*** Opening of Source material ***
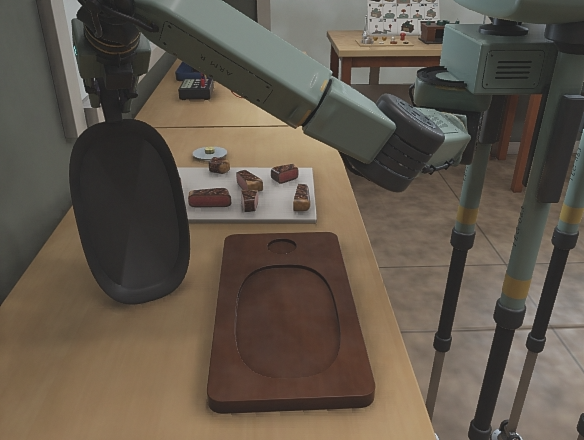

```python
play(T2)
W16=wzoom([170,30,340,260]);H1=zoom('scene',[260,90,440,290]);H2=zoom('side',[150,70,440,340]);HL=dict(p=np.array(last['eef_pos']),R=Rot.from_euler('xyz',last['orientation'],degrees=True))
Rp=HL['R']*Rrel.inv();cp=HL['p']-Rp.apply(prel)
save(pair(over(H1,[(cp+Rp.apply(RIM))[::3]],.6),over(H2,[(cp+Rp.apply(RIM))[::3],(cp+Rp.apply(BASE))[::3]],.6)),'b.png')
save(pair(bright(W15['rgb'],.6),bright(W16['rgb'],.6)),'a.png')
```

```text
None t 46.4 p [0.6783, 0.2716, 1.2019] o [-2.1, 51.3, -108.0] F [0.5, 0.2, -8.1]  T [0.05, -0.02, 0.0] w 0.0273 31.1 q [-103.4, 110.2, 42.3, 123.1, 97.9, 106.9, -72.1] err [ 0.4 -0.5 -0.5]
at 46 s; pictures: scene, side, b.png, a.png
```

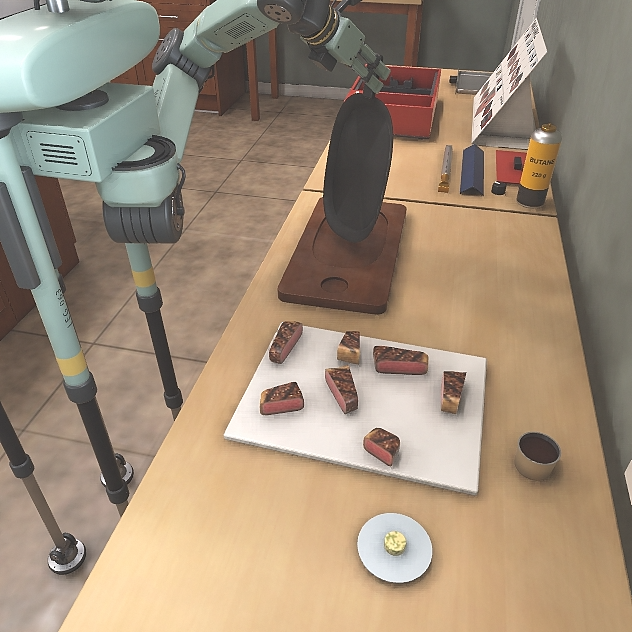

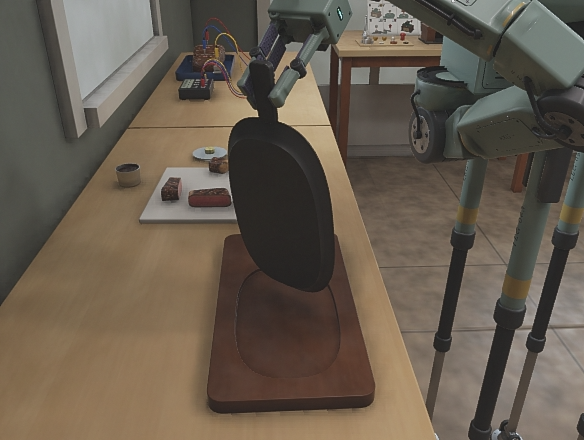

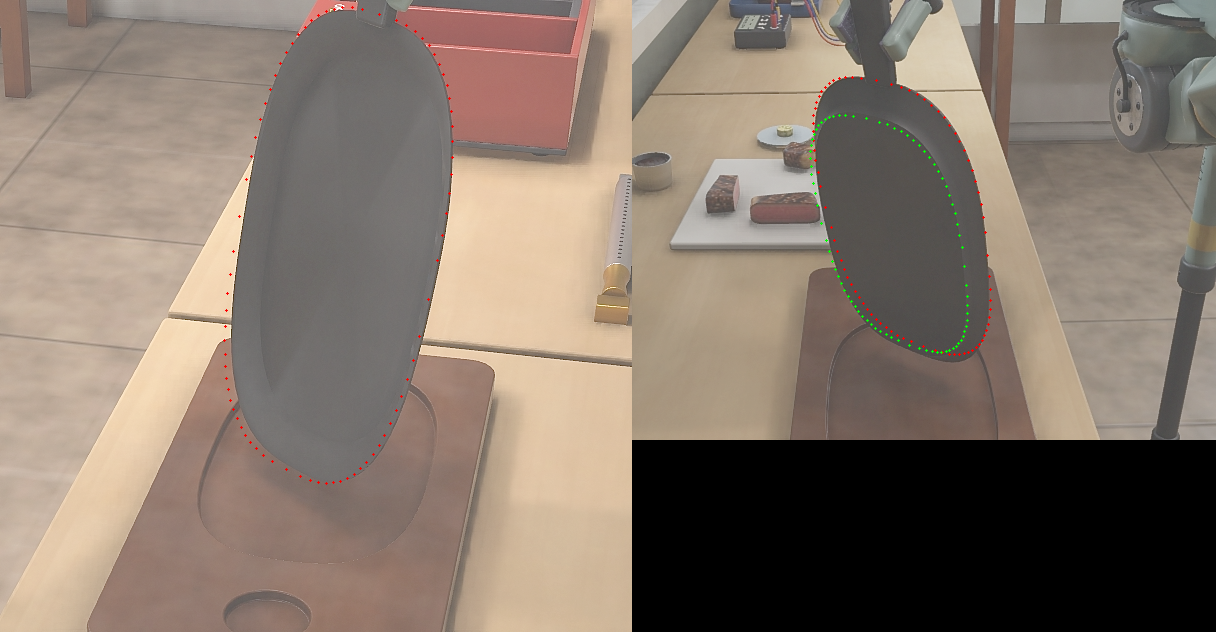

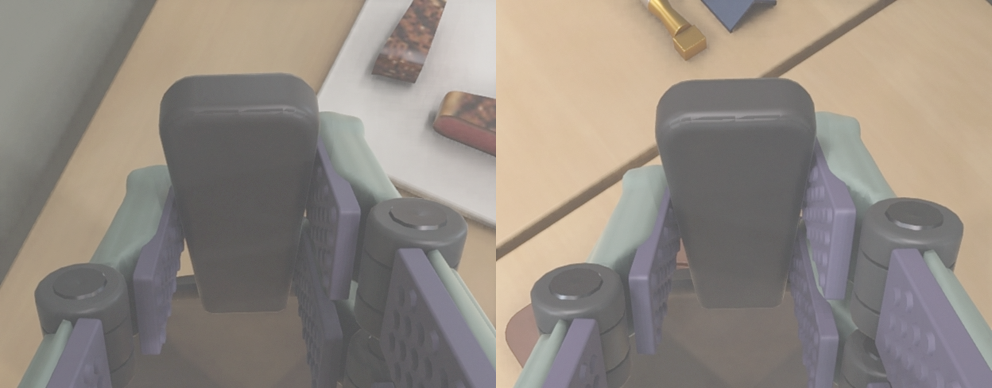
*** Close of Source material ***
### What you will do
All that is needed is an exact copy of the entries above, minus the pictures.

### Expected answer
```python
play(T2)
W16=wzoom([170,30,340,260]);H1=zoom('scene',[260,90,440,290]);H2=zoom('side',[150,70,440,340]);HL=dict(p=np.array(last['eef_pos']),R=Rot.from_euler('xyz',last['orientation'],degrees=True))
Rp=HL['R']*Rrel.inv();cp=HL['p']-Rp.apply(prel)
save(pair(over(H1,[(cp+Rp.apply(RIM))[::3]],.6),over(H2,[(cp+Rp.apply(RIM))[::3],(cp+Rp.apply(BASE))[::3]],.6)),'b.png')
save(pair(bright(W15['rgb'],.6),bright(W16['rgb'],.6)),'a.png')
```

```text
None t 46.4 p [0.6783, 0.2716, 1.2019] o [-2.1, 51.3, -108.0] F [0.5, 0.2, -8.1]  T [0.05, -0.02, 0.0] w 0.0273 31.1 q [-103.4, 110.2, 42.3, 123.1, 97.9, 106.9, -72.1] err [ 0.4 -0.5 -0.5]
at 46 s; pictures: scene, side, b.png, a.png
```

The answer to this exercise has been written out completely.